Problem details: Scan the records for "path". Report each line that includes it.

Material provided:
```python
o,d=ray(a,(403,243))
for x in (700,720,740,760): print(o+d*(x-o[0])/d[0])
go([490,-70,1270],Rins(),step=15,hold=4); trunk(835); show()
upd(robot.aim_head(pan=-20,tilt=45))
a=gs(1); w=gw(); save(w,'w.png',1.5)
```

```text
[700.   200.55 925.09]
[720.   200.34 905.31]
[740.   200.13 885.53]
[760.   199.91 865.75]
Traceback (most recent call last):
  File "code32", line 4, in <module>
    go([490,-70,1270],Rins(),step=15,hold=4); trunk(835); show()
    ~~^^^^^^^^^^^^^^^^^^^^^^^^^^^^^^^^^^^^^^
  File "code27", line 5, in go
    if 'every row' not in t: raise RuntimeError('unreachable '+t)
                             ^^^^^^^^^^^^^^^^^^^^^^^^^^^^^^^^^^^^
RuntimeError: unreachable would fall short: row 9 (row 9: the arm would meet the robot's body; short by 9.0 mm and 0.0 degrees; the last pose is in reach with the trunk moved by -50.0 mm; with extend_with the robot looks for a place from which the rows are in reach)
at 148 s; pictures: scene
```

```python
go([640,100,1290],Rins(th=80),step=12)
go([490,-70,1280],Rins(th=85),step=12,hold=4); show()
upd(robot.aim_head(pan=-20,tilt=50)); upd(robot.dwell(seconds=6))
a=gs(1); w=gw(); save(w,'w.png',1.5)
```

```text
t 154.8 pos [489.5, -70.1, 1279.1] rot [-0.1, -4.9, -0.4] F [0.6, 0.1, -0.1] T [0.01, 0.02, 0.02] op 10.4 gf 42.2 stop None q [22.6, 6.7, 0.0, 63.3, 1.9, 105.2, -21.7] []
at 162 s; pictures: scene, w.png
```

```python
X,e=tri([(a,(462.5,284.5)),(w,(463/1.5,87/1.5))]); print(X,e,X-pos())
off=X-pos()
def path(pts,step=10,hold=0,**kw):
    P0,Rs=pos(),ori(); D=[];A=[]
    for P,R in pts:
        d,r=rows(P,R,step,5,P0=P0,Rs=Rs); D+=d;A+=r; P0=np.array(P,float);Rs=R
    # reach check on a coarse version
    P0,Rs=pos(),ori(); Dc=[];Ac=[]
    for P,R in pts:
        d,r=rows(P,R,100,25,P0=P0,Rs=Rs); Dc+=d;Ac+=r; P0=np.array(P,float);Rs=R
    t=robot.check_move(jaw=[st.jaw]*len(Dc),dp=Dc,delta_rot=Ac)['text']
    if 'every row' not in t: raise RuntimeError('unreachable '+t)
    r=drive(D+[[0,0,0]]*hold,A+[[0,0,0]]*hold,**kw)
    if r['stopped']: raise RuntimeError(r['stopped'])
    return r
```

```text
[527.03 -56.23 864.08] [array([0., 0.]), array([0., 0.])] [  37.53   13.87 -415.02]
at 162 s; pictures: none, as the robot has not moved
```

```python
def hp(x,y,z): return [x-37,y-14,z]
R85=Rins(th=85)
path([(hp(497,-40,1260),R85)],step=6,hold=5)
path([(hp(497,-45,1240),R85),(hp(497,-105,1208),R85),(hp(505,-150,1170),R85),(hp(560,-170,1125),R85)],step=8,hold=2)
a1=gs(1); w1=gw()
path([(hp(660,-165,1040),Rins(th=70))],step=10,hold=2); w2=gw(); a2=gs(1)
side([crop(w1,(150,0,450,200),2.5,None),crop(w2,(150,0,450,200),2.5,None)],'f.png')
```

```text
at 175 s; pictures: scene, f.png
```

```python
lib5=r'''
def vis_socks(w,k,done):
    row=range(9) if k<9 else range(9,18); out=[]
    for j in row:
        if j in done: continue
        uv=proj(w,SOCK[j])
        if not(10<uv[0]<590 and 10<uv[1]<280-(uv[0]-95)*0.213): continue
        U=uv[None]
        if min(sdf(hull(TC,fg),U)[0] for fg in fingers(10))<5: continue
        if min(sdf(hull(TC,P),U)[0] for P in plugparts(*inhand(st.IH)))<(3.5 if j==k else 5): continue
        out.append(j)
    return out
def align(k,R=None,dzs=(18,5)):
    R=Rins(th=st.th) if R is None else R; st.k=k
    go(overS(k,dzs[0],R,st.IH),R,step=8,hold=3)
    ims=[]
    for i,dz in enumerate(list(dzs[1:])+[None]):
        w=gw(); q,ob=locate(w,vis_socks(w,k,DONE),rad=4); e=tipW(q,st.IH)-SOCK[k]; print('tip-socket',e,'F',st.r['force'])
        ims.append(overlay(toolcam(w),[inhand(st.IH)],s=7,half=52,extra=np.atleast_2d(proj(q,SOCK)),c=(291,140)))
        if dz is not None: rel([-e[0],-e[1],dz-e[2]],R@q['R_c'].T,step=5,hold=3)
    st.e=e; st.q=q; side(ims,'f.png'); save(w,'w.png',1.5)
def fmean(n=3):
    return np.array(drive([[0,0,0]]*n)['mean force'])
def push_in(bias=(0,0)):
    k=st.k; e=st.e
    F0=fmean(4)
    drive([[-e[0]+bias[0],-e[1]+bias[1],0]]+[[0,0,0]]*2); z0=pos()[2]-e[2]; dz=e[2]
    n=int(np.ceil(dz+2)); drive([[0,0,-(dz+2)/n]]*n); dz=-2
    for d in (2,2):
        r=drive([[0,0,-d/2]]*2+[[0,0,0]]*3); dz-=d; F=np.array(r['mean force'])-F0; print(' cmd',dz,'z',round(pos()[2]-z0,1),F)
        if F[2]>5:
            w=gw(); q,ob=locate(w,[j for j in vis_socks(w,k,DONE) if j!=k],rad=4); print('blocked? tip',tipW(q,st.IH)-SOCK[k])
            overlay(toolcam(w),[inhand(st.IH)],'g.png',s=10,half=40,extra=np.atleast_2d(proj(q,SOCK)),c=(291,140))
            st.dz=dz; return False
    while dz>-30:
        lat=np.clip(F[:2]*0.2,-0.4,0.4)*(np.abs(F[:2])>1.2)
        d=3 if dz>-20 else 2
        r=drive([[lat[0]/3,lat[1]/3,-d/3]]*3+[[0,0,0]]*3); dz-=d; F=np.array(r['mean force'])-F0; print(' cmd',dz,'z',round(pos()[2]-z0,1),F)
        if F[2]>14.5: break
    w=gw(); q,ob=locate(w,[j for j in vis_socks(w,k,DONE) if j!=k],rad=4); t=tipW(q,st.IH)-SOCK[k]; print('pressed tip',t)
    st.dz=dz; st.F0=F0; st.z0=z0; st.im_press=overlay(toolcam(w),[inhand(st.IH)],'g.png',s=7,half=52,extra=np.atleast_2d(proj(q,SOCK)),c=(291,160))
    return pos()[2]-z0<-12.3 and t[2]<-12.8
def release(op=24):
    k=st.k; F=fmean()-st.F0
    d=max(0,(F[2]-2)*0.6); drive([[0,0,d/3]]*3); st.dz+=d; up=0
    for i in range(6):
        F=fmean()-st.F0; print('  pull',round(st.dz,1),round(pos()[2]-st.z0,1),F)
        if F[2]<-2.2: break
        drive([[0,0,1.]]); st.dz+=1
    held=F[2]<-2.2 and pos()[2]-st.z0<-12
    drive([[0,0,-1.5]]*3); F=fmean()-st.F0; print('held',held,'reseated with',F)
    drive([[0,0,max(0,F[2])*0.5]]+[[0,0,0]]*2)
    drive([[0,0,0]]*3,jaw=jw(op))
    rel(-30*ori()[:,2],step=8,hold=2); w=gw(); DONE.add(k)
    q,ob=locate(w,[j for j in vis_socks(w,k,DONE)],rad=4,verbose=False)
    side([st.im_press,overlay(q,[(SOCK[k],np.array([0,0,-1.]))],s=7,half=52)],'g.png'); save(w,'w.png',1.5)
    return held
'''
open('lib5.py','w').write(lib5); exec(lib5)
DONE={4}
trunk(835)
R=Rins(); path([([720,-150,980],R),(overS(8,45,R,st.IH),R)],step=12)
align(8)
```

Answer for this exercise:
def path(pts,step=10,hold=0,**kw):
path([(hp(497,-40,1260),R85)],step=6,hold=5)
path([(hp(497,-45,1240),R85),(hp(497,-105,1208),R85),(hp(505,-150,1170),R85),(hp(560,-170,1125),R85)],step=8,hold=2)
path([(hp(660,-165,1040),Rins(th=70))],step=10,hold=2); w2=gw(); a2=gs(1)
R=Rins(); path([([720,-150,980],R),(overS(8,45,R,st.IH),R)],step=12)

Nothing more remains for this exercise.